Kevin Clark: Yes. SVA is powertrain agnostic. It makes more sense if an OEM is rethinking and moving to a BEV platform, that is the time to really it’s an easier time to implement and make that architecture change. But it would be powertrain, overall powertrain agnostic. As it relates to mix of BEV customers, I think it’s relatively awash margins might be a little bit higher on our China OEM partners, given we tend to do more system solutions there. So are able to kind of connect a broader portion of our overall portfolio, but it wouldn’t be significantly different.

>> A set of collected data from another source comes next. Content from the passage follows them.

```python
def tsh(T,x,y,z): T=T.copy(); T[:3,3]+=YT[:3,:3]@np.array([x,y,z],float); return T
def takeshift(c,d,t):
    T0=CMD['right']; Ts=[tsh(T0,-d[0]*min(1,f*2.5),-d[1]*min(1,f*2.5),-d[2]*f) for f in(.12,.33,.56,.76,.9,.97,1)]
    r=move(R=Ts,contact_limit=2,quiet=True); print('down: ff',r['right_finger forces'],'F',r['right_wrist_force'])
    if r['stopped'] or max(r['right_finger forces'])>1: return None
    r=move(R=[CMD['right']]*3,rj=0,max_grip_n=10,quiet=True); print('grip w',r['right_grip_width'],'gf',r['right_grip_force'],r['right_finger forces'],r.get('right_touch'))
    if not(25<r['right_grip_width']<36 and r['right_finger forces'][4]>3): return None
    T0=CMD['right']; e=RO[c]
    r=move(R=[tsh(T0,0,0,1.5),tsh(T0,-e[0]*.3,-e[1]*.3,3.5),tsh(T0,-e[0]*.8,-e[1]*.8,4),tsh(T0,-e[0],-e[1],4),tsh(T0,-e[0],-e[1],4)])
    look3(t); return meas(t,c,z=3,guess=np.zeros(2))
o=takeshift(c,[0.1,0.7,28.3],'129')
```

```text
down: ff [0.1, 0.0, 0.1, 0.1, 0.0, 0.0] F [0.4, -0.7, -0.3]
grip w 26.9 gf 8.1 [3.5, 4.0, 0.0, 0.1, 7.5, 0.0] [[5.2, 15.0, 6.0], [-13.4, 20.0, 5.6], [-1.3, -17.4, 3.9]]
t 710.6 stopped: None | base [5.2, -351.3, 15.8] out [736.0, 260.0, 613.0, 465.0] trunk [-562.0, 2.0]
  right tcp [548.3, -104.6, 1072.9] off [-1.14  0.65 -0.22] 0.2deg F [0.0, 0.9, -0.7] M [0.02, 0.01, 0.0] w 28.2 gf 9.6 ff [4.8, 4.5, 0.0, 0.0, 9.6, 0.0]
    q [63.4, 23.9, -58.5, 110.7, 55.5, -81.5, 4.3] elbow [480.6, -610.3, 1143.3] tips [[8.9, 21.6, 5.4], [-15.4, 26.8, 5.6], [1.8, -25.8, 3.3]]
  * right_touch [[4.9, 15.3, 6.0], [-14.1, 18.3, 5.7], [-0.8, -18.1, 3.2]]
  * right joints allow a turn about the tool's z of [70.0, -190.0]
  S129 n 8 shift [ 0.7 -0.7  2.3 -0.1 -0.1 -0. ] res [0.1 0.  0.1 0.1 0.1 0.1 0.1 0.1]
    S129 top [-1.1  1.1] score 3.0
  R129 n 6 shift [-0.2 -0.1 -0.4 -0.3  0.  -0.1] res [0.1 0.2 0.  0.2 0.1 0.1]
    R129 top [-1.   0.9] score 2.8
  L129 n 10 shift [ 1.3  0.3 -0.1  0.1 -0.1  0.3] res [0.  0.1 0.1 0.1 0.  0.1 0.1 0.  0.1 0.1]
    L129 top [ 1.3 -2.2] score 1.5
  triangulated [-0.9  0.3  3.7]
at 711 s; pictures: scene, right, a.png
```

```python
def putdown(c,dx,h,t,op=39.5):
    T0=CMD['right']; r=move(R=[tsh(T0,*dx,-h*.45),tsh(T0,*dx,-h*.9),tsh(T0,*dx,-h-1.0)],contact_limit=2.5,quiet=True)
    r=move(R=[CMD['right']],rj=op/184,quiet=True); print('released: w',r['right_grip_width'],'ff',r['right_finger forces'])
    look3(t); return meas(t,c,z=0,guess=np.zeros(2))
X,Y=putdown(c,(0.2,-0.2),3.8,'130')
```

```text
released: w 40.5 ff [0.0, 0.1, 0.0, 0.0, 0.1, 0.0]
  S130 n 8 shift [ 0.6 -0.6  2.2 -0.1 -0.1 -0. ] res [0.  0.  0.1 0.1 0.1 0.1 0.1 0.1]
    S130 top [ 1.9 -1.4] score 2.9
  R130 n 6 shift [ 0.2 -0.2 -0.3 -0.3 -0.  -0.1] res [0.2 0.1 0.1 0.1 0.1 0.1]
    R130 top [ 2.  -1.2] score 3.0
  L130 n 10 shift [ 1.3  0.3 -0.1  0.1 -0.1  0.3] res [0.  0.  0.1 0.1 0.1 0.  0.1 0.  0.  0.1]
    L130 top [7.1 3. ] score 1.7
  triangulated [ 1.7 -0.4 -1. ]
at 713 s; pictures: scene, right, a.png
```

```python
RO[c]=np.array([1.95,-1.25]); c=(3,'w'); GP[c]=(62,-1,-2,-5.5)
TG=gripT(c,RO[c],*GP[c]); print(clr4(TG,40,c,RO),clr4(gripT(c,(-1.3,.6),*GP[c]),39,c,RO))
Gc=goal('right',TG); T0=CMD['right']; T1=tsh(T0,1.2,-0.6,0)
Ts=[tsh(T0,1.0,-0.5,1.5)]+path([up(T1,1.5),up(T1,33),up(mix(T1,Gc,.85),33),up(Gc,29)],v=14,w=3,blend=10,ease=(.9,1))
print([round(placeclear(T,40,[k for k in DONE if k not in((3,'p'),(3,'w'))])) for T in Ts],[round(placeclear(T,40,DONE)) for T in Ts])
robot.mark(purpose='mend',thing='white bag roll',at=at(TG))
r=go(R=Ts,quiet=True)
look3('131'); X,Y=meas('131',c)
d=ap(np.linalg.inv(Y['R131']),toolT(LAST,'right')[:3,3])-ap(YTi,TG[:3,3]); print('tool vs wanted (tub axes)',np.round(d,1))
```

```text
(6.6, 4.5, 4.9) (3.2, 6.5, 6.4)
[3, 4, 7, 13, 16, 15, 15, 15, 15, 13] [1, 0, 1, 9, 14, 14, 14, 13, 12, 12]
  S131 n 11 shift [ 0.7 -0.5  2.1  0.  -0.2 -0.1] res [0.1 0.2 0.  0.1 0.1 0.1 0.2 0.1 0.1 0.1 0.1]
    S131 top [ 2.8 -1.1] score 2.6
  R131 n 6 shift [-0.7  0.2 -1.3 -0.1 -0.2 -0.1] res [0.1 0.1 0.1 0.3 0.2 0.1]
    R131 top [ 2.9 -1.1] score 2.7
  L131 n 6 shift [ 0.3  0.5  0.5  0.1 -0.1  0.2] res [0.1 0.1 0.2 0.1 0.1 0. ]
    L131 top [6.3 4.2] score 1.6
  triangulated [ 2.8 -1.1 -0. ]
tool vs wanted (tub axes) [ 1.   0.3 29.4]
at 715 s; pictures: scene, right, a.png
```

Joe Massaro: Yes. Dan, just current revenues and it’s got — it’s changed over the last few years, we’re about 60:40 global versus local OEs. From a revenue perspective today, that would have been north of 75% global, back in the 2018/2019 timeframe. Bookings are running 50:50. So we’d expect that to increase in favor of the locals. And obviously, just given what’s being made over there a lot of that EV.
Kevin Clark: Yes. I think actually, you look at our revenue mix I think 2024; it’s almost 50:50 from a local multinational.
Operator: And I’d like to turn the call back to Mr. Clark for any final remarks.
Kevin Clark: Thank you, Operator. Thank you, everyone. We appreciate you taking your time this morning. Please let us know if you have any further questions. Thank you.
Operator: Thank you. Ladies and gentlemen, that does conclude today’s conference. We appreciate your participation. Have a wonderful day.